I arrived in Hollywood at the tender age of seventeen. It was early November 1975. My boyfriend, the drummer, had preceded me to LA and become acquainted with Susie Cowsill of the Cowsills band. The same band that had been the inspiration for the television show The Partridge Family. Having the last name Partridge opened me up for considerable teasing in the 70's. Ah well. More character building. Susie lived with her much older, manager boyfriend and they invited Ben's band and all the girlfriends to Thanksgiving at their house in San Fernando Valley. The smell of marijuana was slightly more pervasive than the aroma of turkey, but it was a very nice time amongst many, very high strangers.

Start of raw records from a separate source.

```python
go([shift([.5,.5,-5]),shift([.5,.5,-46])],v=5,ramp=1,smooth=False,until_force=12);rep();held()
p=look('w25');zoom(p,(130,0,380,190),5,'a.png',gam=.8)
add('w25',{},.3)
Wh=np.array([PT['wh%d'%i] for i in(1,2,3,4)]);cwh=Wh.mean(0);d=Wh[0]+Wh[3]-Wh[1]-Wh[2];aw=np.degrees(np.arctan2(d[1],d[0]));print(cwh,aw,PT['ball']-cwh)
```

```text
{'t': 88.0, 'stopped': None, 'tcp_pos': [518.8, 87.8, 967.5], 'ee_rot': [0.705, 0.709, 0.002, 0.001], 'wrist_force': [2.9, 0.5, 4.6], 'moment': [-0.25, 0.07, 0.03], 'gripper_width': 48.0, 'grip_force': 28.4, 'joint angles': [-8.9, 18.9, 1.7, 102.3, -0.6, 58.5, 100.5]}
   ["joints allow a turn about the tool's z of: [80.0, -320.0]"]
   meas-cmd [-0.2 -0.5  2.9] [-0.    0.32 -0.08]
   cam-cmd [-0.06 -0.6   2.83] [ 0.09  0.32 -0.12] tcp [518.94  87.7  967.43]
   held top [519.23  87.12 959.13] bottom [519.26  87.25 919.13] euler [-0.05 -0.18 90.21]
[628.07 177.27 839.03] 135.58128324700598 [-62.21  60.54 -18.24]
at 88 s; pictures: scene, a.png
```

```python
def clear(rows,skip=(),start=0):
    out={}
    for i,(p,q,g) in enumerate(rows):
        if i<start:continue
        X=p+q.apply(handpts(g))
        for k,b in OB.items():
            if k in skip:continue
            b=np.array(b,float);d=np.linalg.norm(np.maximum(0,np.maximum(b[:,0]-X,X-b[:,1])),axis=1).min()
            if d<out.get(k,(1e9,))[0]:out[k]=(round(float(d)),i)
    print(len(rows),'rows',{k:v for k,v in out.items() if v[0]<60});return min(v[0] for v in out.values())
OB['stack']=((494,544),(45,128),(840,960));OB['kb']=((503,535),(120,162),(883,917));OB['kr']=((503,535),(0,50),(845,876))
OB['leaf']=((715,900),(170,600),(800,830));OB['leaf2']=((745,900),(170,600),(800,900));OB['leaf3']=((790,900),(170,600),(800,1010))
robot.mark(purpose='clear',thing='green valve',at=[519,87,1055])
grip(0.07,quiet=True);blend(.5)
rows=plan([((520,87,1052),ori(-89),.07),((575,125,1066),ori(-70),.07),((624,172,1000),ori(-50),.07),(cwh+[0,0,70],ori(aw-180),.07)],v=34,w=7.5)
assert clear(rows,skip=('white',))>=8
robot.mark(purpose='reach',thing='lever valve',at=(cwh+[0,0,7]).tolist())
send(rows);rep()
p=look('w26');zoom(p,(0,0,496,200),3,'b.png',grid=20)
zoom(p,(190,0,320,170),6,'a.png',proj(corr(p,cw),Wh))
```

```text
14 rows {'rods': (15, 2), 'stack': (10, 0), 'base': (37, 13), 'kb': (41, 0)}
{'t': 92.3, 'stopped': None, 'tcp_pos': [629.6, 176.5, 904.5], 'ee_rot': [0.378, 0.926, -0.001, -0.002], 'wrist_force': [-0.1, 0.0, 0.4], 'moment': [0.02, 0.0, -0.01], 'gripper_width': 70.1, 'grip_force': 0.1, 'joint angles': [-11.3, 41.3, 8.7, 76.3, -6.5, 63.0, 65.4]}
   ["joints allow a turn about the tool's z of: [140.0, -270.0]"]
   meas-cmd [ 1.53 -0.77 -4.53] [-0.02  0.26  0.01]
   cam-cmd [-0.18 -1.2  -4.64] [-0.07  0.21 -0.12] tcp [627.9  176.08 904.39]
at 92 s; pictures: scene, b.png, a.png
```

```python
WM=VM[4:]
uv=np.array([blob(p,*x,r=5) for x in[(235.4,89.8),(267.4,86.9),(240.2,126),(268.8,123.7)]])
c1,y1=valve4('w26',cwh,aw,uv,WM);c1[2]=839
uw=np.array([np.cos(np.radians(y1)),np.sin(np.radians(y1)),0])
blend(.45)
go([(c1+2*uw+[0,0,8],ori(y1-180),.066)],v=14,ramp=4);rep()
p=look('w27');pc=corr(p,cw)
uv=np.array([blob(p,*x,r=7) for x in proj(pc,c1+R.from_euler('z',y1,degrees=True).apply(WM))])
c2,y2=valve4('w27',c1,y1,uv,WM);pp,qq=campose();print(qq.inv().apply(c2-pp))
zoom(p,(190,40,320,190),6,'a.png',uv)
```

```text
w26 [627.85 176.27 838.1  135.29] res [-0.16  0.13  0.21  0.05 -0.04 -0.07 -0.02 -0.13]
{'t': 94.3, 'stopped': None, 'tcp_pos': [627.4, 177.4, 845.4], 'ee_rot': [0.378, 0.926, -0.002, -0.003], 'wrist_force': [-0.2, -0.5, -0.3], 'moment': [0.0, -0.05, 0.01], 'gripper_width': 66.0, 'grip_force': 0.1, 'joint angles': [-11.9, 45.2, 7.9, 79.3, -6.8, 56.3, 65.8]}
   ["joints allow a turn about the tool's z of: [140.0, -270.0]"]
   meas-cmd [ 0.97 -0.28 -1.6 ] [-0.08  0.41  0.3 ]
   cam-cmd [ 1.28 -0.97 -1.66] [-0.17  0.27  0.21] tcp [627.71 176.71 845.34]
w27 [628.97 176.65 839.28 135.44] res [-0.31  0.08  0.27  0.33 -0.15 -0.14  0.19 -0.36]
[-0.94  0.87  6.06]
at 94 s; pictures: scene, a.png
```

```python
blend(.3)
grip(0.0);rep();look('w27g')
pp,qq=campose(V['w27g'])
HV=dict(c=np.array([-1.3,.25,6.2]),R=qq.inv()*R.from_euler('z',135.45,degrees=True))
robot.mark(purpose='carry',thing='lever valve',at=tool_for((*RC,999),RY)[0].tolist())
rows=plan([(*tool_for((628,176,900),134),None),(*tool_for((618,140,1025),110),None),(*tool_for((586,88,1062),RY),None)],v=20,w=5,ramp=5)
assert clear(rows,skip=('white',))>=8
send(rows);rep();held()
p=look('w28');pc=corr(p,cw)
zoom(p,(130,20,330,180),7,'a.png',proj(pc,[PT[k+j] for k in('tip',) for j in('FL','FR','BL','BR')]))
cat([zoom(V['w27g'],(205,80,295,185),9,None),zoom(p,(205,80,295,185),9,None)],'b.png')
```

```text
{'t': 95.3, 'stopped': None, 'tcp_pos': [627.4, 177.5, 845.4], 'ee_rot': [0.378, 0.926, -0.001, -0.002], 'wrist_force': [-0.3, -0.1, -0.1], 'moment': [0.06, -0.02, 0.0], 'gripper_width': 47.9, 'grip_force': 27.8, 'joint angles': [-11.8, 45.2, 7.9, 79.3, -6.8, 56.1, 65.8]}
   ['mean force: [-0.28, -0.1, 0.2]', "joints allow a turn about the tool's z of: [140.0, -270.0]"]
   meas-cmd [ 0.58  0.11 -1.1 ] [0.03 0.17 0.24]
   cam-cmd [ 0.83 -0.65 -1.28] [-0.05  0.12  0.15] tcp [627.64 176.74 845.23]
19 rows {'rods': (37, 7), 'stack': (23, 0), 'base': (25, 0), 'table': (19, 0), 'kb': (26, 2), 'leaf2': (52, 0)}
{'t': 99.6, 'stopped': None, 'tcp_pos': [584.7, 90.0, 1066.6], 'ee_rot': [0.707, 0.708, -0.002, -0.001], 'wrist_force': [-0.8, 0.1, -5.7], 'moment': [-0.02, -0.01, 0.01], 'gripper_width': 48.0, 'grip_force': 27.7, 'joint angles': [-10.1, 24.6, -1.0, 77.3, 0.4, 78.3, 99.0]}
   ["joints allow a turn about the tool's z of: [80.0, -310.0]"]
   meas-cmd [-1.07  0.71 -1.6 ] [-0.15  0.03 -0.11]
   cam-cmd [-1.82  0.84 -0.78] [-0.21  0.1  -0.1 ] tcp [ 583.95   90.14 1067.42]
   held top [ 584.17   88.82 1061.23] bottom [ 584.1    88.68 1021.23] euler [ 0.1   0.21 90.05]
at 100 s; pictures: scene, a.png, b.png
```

By the following year we'd met some more local musicians and had Thanksgiving in a classic Hollywood bungalow with Bill and Kristine King. Bill played keyboards for the Pointer Sisters and Kris was their wardrobe mistress. They had an adorable son named Jesse. For me, this Thanksgiving was stranger than the stoned one the year before. I couldn't believe what happened. They left the television on during dinner! The guys watched football the whole time and barely paid any attention to the food Kris had spent hours cooking. I'm all for football on Thanksgiving, but during dinner? Blasphemy.
Eric likes to talk about our strangest Thanksgiving memories. I don't remember this, but I've been been told that when I was very young I only wanted to eat the olives and nothing else. Now I never eat olives. You would think that the LA dinners would have been be my strangest, but they weren't. Five years ago Eric and I ended up with no children and no plans. My girls had Thanksgiving with their Dad on Catalina Island and Caitlin was in school in Scotland. We decided to have an adventure and made plans to go to Mendocino. We'd have Thanksgiving dinner at the Mendocino Hotel. Never in my life had I had Thanksgiving dinner in a restaurant and it will not happen again. So disappointing.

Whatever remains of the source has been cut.